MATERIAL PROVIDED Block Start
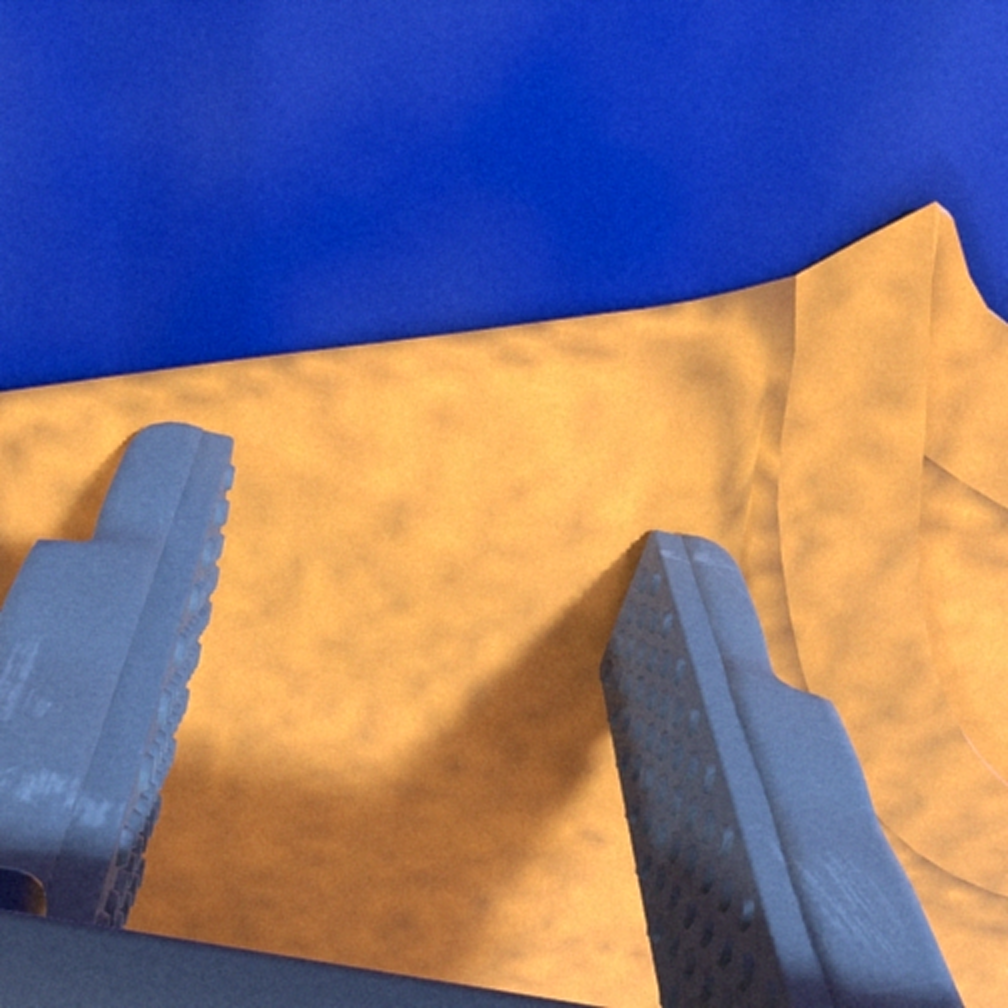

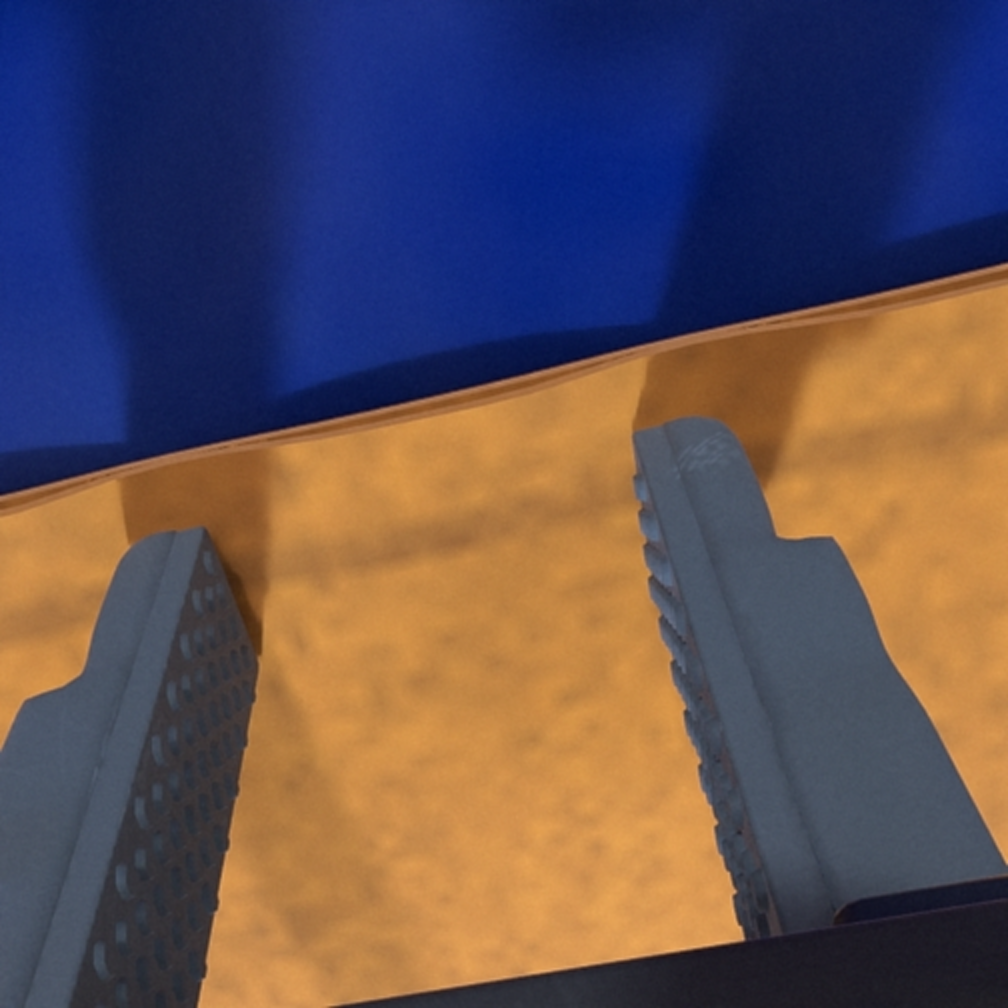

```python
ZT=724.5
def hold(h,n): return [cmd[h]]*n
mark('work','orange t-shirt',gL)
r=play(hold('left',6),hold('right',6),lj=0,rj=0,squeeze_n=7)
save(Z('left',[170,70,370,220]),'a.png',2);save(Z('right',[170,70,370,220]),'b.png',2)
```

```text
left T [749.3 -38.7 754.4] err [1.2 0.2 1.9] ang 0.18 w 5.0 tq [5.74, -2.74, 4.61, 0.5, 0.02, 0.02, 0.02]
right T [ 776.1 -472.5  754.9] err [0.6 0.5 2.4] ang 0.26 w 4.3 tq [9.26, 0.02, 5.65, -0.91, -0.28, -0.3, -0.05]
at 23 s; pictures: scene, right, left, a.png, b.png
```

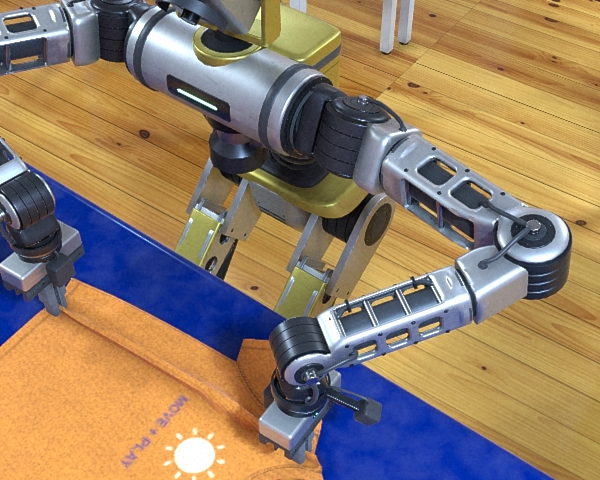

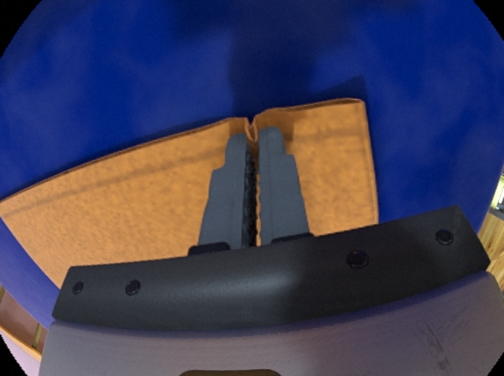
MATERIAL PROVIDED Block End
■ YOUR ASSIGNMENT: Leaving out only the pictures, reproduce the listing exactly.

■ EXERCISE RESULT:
```python
ZT=724.5
def hold(h,n): return [cmd[h]]*n
mark('work','orange t-shirt',gL)
r=play(hold('left',6),hold('right',6),lj=0,rj=0,squeeze_n=7)
save(Z('left',[170,70,370,220]),'a.png',2);save(Z('right',[170,70,370,220]),'b.png',2)
```

```text
left T [749.3 -38.7 754.4] err [1.2 0.2 1.9] ang 0.18 w 5.0 tq [5.74, -2.74, 4.61, 0.5, 0.02, 0.02, 0.02]
right T [ 776.1 -472.5  754.9] err [0.6 0.5 2.4] ang 0.26 w 4.3 tq [9.26, 0.02, 5.65, -0.91, -0.28, -0.3, -0.05]
at 23 s; pictures: scene, right, left, a.png, b.png
```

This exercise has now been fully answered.